At what age should my child’s first dental visit be?
Good oral health begins with good oral care during infancy. We recommend that children have their first dental visit before their first birthday, which is also the recommendation of the American Academy of Pediatric Dentistry, the American Academy of Pediatrics and the American Dental Association. The idea is to nip any dental problems in the bud while they’re still manageable – or to prevent them altogether – it’s easier, and less costly.
How should I prepare my child for his/her first dental visit?
The first dental visit is an exciting time for a child and his/her parents. The first step begins at home with you. Be relaxed and at ease with your child. Any anxiety on your part will be sensed by your child. If your child is old enough to understand, say that we will “count and sparkle” and possibly “take pictures” of his/her teeth. Please don’t say things like “it won’t hurt,” because your child may not have even considered hurt until the word is said. Also don’t use words like “shot, drill, x-ray or needle.” Avoid relating any negative experiences you may have had, and try not to let other people tell your child stories that may provoke fear. If your child asks a lot of questions, you can say that “Dr. Beth and her helpers are very nice and will answer all your questions once we get there.”
What if my child is upset or cries?
Crying is a normal reaction to almost any kind of anxiety in a young child. New experiences, strange people and places fit into that category for the very young. Please do not let your child’s occasional tears upset you as it is very common and we anticipate crying in some small children. The more relaxed we (parent and dental staff) are at that time, the sooner the child will overcome his/her anxiety.
Will I be allowed to accompany my child to the treatment area?

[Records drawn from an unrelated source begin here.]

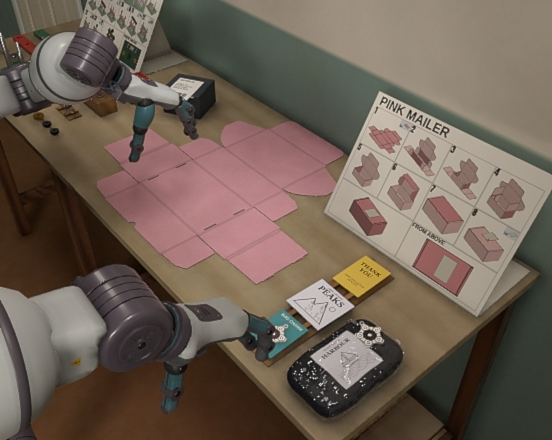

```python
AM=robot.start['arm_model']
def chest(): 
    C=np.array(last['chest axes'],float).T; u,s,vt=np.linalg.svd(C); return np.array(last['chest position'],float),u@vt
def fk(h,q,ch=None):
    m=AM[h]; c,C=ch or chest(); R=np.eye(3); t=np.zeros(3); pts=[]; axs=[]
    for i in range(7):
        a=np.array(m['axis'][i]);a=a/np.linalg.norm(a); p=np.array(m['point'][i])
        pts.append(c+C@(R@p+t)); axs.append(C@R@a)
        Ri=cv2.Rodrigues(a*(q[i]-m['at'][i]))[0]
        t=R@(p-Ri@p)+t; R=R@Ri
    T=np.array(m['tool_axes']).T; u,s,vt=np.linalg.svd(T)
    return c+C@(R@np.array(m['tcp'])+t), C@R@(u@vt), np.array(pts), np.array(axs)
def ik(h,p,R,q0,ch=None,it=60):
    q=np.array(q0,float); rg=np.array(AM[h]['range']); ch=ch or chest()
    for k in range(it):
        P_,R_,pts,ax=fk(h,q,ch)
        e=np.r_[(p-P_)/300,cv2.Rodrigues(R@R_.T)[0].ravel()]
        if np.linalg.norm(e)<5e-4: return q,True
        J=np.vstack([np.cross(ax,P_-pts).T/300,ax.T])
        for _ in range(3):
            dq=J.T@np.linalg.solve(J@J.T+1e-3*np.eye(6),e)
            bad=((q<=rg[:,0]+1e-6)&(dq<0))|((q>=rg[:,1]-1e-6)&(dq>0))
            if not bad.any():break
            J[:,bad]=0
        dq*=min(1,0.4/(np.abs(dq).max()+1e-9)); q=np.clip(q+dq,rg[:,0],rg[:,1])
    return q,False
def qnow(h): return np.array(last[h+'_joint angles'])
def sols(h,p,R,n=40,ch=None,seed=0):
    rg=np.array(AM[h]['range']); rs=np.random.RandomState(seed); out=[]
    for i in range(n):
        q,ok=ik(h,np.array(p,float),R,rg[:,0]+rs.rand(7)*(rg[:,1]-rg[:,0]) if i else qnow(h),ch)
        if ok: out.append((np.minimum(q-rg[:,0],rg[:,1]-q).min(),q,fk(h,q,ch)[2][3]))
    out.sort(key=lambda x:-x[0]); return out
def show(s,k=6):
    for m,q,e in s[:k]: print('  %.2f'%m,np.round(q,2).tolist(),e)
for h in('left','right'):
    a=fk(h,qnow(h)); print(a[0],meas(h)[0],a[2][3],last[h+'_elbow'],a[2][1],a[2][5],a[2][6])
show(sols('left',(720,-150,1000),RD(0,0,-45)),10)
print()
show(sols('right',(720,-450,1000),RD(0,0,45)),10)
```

Yes. We are happy to invite parents to the treatment area with their child. However, we kindly request that other children are not brought to the appointment. It is best to focus our attention on you and your child we are treating that day. If in rare circumstances we think your child may be better served in your absence, we will discuss it with you prior.
What will happen at the first dental visit?
After completing any necessary registration forms (you can find those forms here if you’d like save time and fill them out in advance), we’ll sit down and review your child’s medical history with care. Certain medical conditions affect dental health and how we may or may not perform dental treatment. We’ll also ask you about any particular concerns you may have.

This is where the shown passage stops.